China Electric Car Market Report for October – Hot and Getting Hotter

Norway is leading the electric vehicle revolution, but China is rapidly gaining ground. According to Bloomberg Hyperdrive (e-mail), a total of 722,000 passenger cars and commercial vehicles with sockets were sold in China in October. Battery electric vehicles accounted for 22% of the passenger car market and plug-in hybrids took another 9%. BYD leads the sales chart.

China’s share of global passenger electric vehicle sales has risen from 26% in 2015, to 48% in 2021, to 56% in the first half of 2022. Bloomberg’s Colin McKerracher says he expects a strong increase in the last months of this year which could push the total market share of electric vehicles in China to 60%. In trucks, buses and two-wheeled vehicles, China is even further ahead.

Here are five takeaways from electric vehicle sales in China this month:

1) The average range of electric cars is steadily increasing. There are now nearly 250 different battery electric models on sale in the Chinese passenger car market, and the average range of models sold so far this year was 420 kilometers (261 miles), as measured by the NEDC standard. . Micro cars like the Wuling Air average less than 250 miles of range, while large sedans and SUVs often offer ranges of 500 miles or more. The average range across all segments has increased by 42% since 2018.

2) Lithium-ion phosphate (LFP) batteries continue to take more and more market share. Because they don’t use cobalt or nickel, they generally cost less than other types of EV batteries. The number of new electric vehicle models in China using LFP batteries is growing rapidly and now accounts for half of all models released to market. This drives significant downward revisions to cobalt demand forecasts and highlights the ability of the electric vehicle market to adapt to different pricing dynamics and external pressures, Bloomberg said.

3) The efficiency of electric vehicles in China is slowly but steadily improving. Despite the increase in average ranges and associated battery sizes, the average efficiency of electric vehicles has improved by around 2% per year since 2018. This is mainly due to more efficient motors and power electronics. , better thermal management systems and efforts to reduce weight in other parts. of the car. Larger vehicles saw the greatest improvements, despite their average battery size increasing over this period. As more cell-to-pack and cell-to-frame battery designs and other advances will take place in the near future, efficiency gains are expected to continue.
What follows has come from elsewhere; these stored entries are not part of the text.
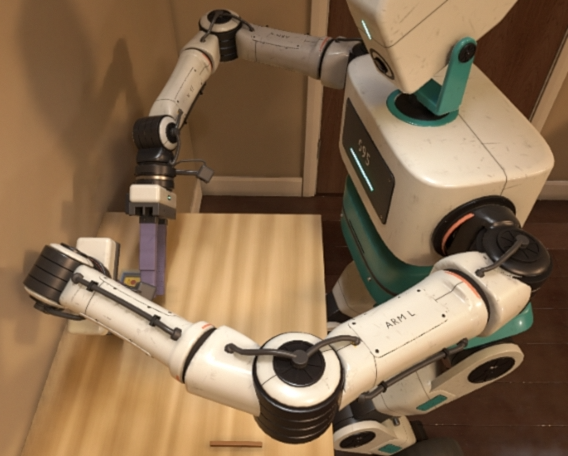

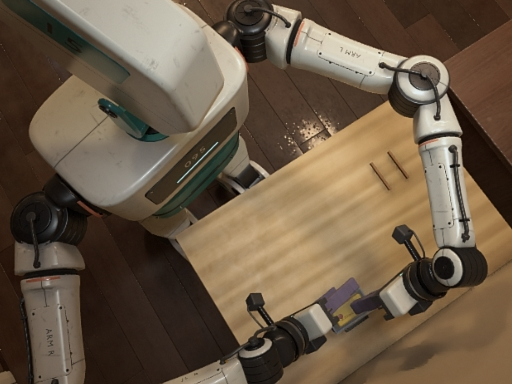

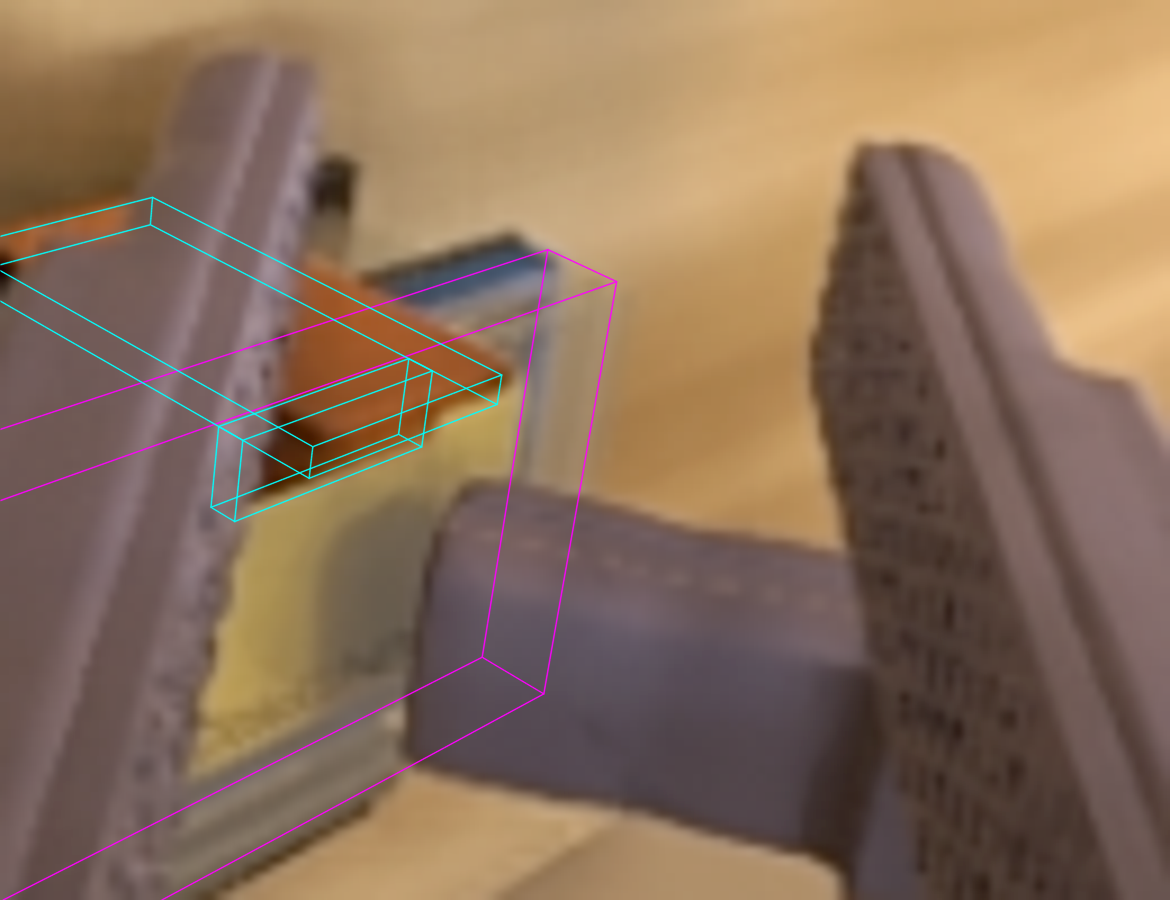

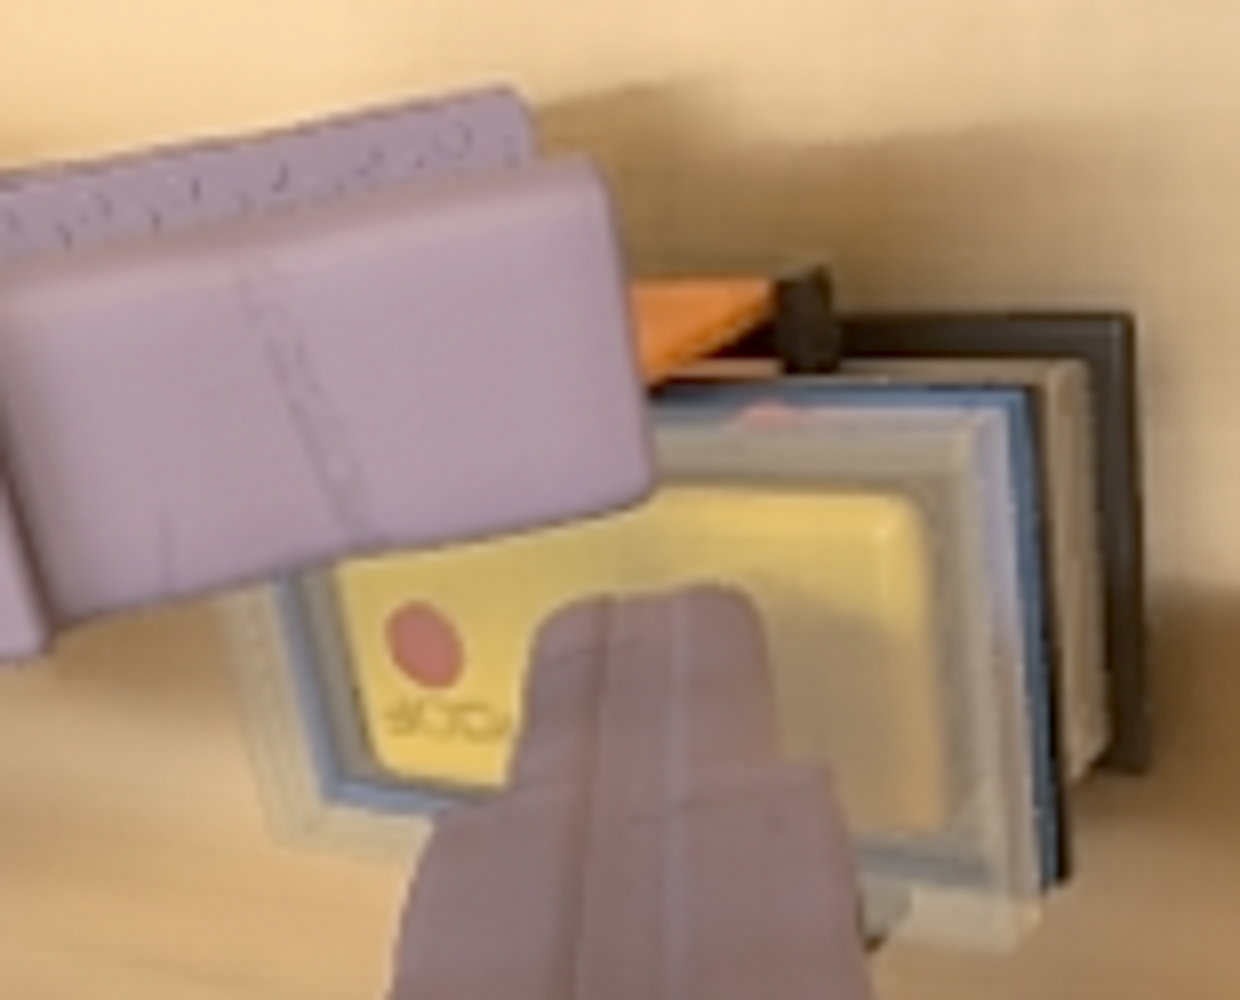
4) Plug-in hybrids (PHEV) are taking off in larger vehicle segments. While plug-in hybrid sales are slowing in Europe and never really took off in North America, they are finding real traction in larger vehicle segments in China. PHEVs reached 15% of sales in the large car segment and almost 25% in the large SUV segment from January to August. This is partly because high battery prices make it difficult to fully electrify larger and heavier vehicles while keeping them competitive.

Chinese automakers have also delivered much higher electric range on their PHEVs than most global brands, many of which treat PHEVs primarily as a compliance tool to meet emissions targets rather than design them around needs. consumers. Plug-in hybrids are also becoming a popular choice in areas where the public charging infrastructure is not as developed. Sales patterns in China show that the technology is certainly not dead yet and probably still has a role to play. The biggest challenge is making sure they’re actually plugged in and charged.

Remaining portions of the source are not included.